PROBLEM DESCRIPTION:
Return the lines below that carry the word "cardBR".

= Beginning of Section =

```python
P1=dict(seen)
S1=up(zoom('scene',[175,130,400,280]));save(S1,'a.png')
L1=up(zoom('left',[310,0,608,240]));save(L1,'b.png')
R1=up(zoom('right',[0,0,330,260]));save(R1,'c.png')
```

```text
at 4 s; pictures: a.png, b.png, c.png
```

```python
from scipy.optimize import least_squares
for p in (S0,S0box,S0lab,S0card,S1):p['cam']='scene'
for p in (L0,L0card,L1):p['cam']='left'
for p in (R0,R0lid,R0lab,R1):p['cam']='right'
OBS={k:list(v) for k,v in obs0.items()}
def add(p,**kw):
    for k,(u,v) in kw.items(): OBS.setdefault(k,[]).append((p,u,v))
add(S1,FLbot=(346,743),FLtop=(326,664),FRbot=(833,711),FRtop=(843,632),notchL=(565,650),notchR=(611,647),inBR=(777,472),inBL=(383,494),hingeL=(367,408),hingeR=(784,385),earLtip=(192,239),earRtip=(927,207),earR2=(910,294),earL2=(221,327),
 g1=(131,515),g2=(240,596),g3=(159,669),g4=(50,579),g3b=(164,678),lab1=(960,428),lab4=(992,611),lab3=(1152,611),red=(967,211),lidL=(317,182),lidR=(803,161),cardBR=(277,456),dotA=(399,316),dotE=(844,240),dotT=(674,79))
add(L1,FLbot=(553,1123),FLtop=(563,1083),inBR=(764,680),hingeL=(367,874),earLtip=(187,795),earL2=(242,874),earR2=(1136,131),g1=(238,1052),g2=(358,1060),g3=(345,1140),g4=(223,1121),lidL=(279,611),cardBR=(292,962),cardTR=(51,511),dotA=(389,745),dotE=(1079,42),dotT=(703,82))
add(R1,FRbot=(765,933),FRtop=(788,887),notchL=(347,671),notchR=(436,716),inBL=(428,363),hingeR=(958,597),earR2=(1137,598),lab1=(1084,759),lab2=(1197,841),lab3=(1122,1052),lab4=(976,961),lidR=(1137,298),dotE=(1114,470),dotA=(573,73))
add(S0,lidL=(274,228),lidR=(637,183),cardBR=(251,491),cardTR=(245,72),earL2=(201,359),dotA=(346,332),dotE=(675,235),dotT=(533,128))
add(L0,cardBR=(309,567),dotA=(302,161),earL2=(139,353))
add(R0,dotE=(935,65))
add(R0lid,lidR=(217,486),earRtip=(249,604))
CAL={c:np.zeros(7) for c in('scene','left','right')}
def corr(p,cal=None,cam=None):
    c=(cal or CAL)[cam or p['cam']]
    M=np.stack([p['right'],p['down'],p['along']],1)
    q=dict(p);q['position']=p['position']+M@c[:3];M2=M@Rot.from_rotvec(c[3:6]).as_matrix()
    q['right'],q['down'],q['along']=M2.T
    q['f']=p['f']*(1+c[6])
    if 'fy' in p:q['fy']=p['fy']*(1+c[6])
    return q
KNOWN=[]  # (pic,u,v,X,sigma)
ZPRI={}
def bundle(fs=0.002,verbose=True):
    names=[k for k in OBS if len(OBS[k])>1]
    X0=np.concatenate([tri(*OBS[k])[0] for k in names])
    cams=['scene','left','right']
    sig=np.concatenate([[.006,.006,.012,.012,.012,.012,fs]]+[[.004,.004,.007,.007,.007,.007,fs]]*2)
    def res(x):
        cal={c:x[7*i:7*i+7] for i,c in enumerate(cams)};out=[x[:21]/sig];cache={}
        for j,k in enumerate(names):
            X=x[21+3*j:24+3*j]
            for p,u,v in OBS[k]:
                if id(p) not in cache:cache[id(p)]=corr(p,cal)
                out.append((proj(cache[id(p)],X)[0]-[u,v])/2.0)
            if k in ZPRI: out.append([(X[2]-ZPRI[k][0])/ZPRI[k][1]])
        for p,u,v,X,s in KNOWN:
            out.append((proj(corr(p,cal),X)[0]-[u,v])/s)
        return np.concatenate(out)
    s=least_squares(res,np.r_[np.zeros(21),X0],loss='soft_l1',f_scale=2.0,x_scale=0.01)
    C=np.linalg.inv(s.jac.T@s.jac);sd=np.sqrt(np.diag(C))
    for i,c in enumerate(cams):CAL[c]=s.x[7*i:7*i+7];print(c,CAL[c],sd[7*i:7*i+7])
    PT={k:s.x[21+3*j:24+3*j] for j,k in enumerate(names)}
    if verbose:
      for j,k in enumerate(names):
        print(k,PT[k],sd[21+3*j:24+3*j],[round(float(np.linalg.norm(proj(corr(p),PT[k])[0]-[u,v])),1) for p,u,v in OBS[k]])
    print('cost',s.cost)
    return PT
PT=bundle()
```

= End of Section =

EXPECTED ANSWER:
 g1=(131,515),g2=(240,596),g3=(159,669),g4=(50,579),g3b=(164,678),lab1=(960,428),lab4=(992,611),lab3=(1152,611),red=(967,211),lidL=(317,182),lidR=(803,161),cardBR=(277,456),dotA=(399,316),dotE=(844,240),dotT=(674,79))
add(L1,FLbot=(553,1123),FLtop=(563,1083),inBR=(764,680),hingeL=(367,874),earLtip=(187,795),earL2=(242,874),earR2=(1136,131),g1=(238,1052),g2=(358,1060),g3=(345,1140),g4=(223,1121),lidL=(279,611),cardBR=(292,962),cardTR=(51,511),dotA=(389,745),dotE=(1079,42),dotT=(703,82))
add(S0,lidL=(274,228),lidR=(637,183),cardBR=(251,491),cardTR=(245,72),earL2=(201,359),dotA=(346,332),dotE=(675,235),dotT=(533,128))
add(L0,cardBR=(309,567),dotA=(302,161),earL2=(139,353))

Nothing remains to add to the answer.